[meteorite-list] New Cassini Image At Saturn Shows 'A' Ring Contains More Debris Than Once Believed

From: Ron Baalke <baalke_at_meteoritecentral.com>
Date: Sat Apr 8 10:32:21 2006
Message-ID: <200604071602.k37G2uK13397_at_zagami.jpl.nasa.gov>

Office of News Services
University of Colorado-Boulder
Boulder, Colorado

Contact:
Joshua Colwell, (303) 492-6805
Larry Esposito, (303) 492-5990
Jim Scott, (303) 492-3114

April 6, 2006

New Cassini Image At Saturn Shows 'A' Ring Contains More Debris Than Once
Believed

Views of Saturn's stunning ring system from above by the Cassini-Huygens
spacecraft now orbiting the planet indicate the prominent A ring contains
more debris than once thought, according to a new University of Colorado
at Boulder study.

Previous observations with the Voyager spacecraft in the early 1980s found
the ring was more transparent, indicating less material, said Joshua
Colwell of CU-Boulder's Laboratory for Atmospheric and Space Physics.
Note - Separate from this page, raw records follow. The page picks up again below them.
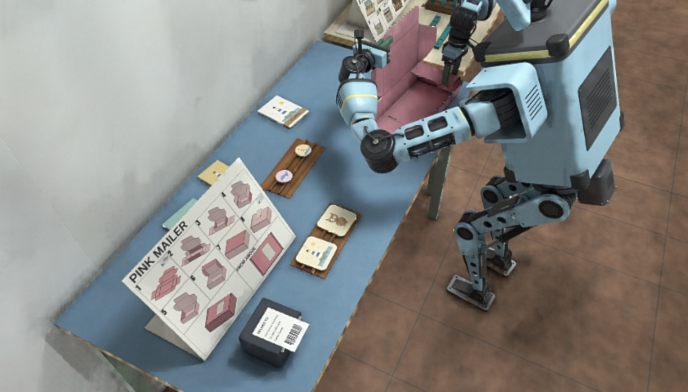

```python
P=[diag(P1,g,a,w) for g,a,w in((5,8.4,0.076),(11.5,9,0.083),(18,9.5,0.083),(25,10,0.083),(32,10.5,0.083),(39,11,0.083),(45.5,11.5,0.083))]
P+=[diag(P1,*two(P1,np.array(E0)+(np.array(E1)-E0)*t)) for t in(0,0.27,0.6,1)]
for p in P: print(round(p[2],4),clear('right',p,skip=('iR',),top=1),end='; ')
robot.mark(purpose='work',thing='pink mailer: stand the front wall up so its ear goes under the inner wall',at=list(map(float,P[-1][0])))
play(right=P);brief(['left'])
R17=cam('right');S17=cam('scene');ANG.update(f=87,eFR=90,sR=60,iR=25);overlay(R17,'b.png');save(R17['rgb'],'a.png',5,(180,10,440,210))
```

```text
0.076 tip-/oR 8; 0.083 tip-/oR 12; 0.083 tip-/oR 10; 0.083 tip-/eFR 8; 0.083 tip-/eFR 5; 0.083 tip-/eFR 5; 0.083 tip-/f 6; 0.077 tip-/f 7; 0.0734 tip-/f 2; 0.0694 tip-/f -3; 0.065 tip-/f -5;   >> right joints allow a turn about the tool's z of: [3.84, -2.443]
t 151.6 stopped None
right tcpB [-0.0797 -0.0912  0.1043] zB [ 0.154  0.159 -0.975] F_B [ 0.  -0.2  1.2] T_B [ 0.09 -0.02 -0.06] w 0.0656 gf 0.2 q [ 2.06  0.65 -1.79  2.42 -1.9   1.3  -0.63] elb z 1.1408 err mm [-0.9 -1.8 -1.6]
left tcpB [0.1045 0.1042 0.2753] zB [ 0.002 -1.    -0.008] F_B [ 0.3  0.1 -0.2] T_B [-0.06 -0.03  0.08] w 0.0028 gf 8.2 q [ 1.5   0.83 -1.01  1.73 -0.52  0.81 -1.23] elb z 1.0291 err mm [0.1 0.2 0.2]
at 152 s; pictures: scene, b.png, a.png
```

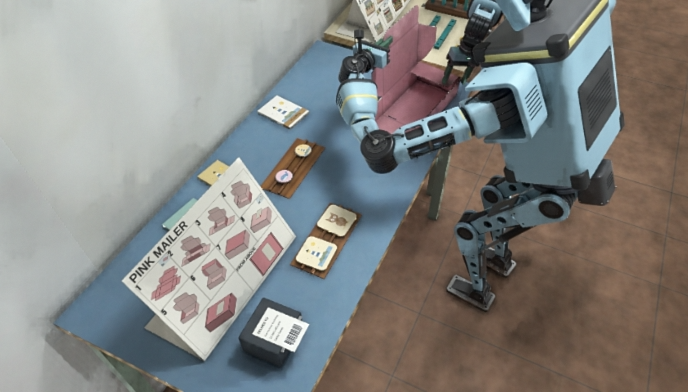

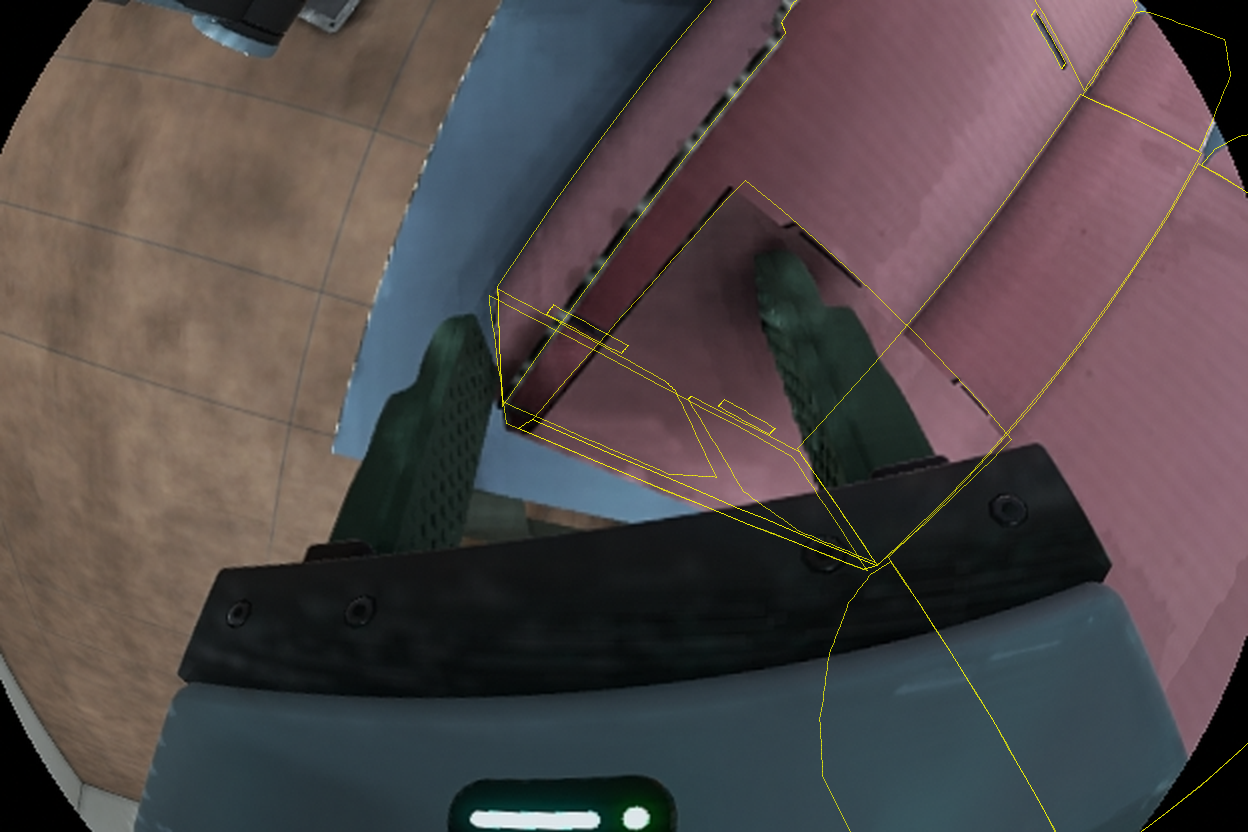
But
new calculations based on May 2005 observations with Cassini's Ultraviolet
Imaging Spectrograph, or UVIS, indicates the opacity of the ring is up to
35 percent higher than previously reported.

Because of the uneven distribution of the ring particles -- which range in
size from dust grains to school buses -- the transparency of the rings
depends on the angle from which they are viewed, he said. The particles
are arranged essentially parallel in long stringy clumps as large as 60
feet across, 16 feet thick and 160 feet long, according to models produced
from observation data, said Colwell.

A paper on the subject by Colwell, Larry Esposito and Miodrag Sremcevic of
CU-Boulder's LASP appears in the April 1 issue of Geophysical Research
Letters, or GRL. Esposito is science team leader for UVIS, a $12.5 million
instrument designed and built at CU-Boulder by LASP that is riding on the
Cassini spacecraft.

A new image released by the team in conjunction with the GRL paper shows
the distribution of the ring material. The opaque B ring has more material
than the A ring, located just outside it, and the A ring is densest near
its inner edge, according to the team. The new clumps observed by Cassini
mean a larger amount of material overall said Colwell, a LASP research
associate and UVIS science team member.

The particles are trapped in ever-changing clusters of debris that are
regularly torn apart and reassembled by gravitational forces from the
planet, Colwell said. The size and behavior of the clusters were deduced
by observing flickering light as the ring passed in front of a star in a
process known as stellar occultation, he said.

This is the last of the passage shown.